Sénèque, nous l'avons dit, a été le mentor de Néron dans ses premières années de règne. C'était aussi un sage stoïcien qui a laissé à la postérité plusieurs livres : en dehors de ses fameuses Lettres à Lucilius, il a écrit sur la vie heureuse, sur la tranquillité de l'âme, sur la colère et la façon de la vaincre, sur la superstition aussi et la manière de s'en émanciper... Son livre sur ce dernier sujet est perdu, mais on sait qu'il existe par les références nombreuses des autres auteurs, et notamment d'auteurs chrétiens, comme saint Augustin, qui s'en sont inspirés dans leur critique du polythéisme... Ce qui veut bien dire que, par-delà leurs différences et leur concurrence, stoïcisme et christianisme se rejoignent sur certains points. Toutefois, il semble à ce propos que Sénèque ait été, de tous les Stoïciens, celui dont la pensée a été la plus proche des thèmes chrétiens, au point que certains sont allés suggérer qu'il entretenait des liens discrets avec les missionnaires de la nouvelle religion, et en particulier avec saint Paul... En fait, il n'y a rien de nouveau dans la position de Sénèque par rapport à ses prédécesseurs stoïciens, si ce n'est que son propos s'accorde à l'époque, à ses attentes et peut-être à ses aversions à l'égard de l'opulence et de l'intempérance. Et qu'il y veille en y mettant une attention particulière. Que ce thème soit aussi celui que développent les missionnaires chrétiens pour éveiller les esprits à la «bonne nouvelle» (evangelos) – qu'un «Sauveur est né» – cela ne signifie pas que Sénèque se soit rallié à la doctrine chrétienne, mais seulement qu'une exigence commune s'exprime chez les uns et les autres...
Le Dieu de Sénèque
Il est bien question aussi, chez notre philosophe, d'un «Dieu» qu'il appelle ailleurs la Providence et en qui il reconnaît aussi une vocation à la bienveillance : c'est ce qu'il explique au jeune Lucilius, en soulignant que Dieu est capable d'avoir le souci de l'homme particulier, et pas seulement celui des hommes en général... Mais, par ailleurs, Sénèque utilise aussi le mot «dieux» au pluriel, dans un sens équivalent. L'unicité n'est donc qu'une option, peut-on dire.
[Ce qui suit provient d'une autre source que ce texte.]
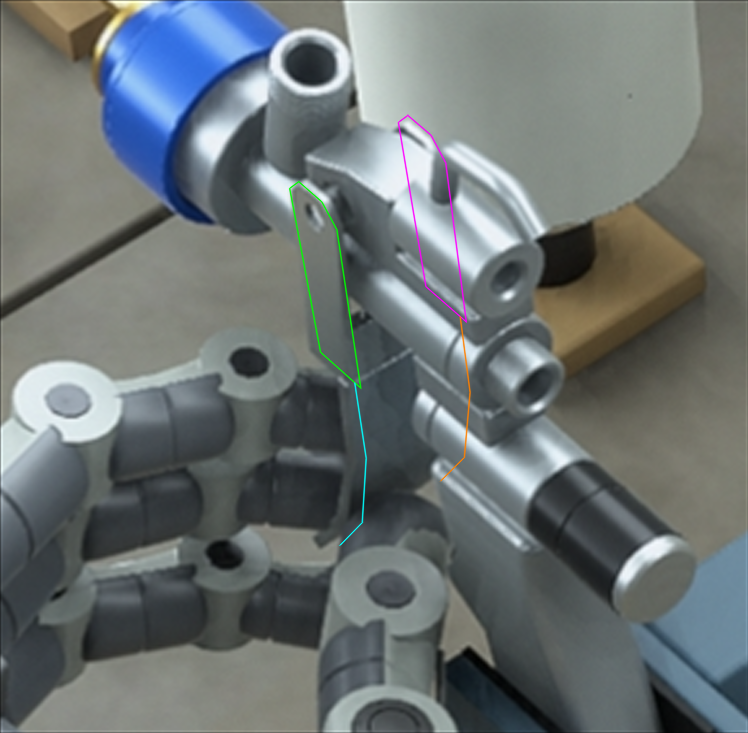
D'autre part, qu'elle soit au pluriel ou au singulier, la divinité se confond chez lui avec le destin s'accomplissant : aimer Dieu, comme il y enjoint, n'est pas autre chose que recevoir avec enthousiasme le jour d'aujourd'hui sans ce caprice d'enfant qui consiste à vouloir y changer ceci ou cela... Nulle apparition cachée, nulle parole révélée, nulle alliance scellée, nulle expérience possible de la trahison, ni de la réconciliation, et nul amour qui s'embrase dans le dialogue...
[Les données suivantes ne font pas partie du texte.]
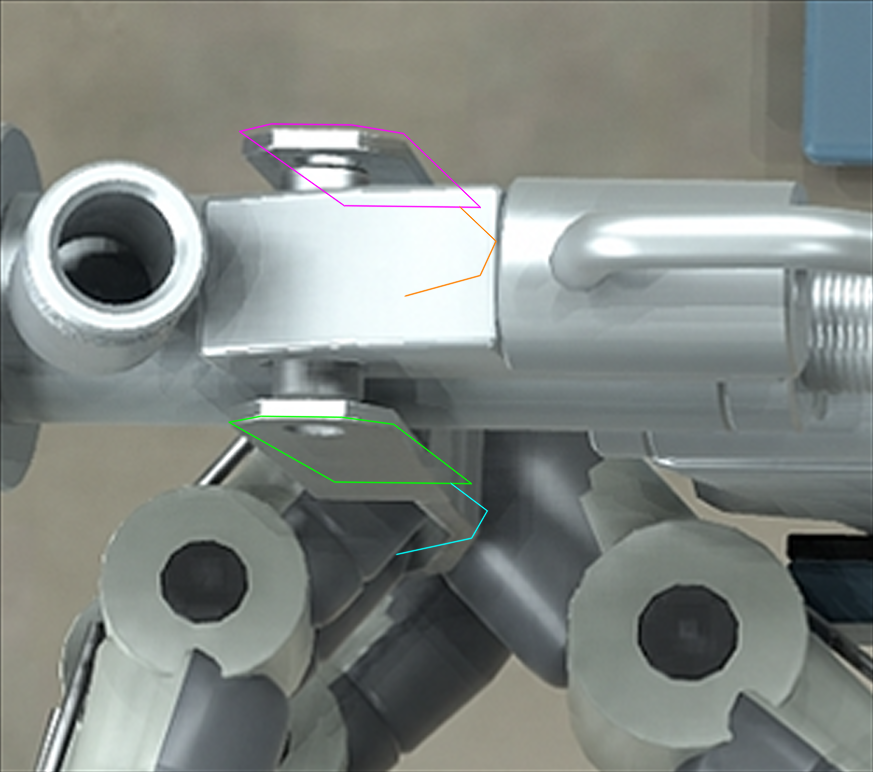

Le Dieu de Sénèque ne s'émeut pas aux prières qu'on lui adresse, pas plus que le Dieu des Chrétiens n'est aimé en raison du bon ordre qu'il fait régner dans le monde: aussi proches que les deux expériences peuvent devenir, elles ne comblent pas une différence, qui est un gouffre !
Est-ce parce que le Dieu monothéiste des Chrétiens porte visage humain ? Est-ce parce que celui de Sénèque et des Stoïciens n'a de sens que pour une élite d'hommes capable d'envisager le monde comme un tout, dont le mouvement obéit à une volonté, y compris dans la moindre de ses parties? Les habitants de l'empire, sentant le sol religieux s'ébranler sous leurs pieds, vont faire leur choix, et ce choix ira pour le Dieu des Chrétiens !
Quant à Sénèque, il eut, pour quitter la scène, un choix à faire qui a valeur de testament : sommé par Néron de mettre un terme à ses jours, et considérant que cela équivalait à un arrêt du destin, il s'y employa avec le même sérieux dont il fait preuve pour rédiger un aphorisme : «Tout ce que la constitution de l'univers nous astreint à souffrir, endurons-le en faisant preuve de grandeur d'âme».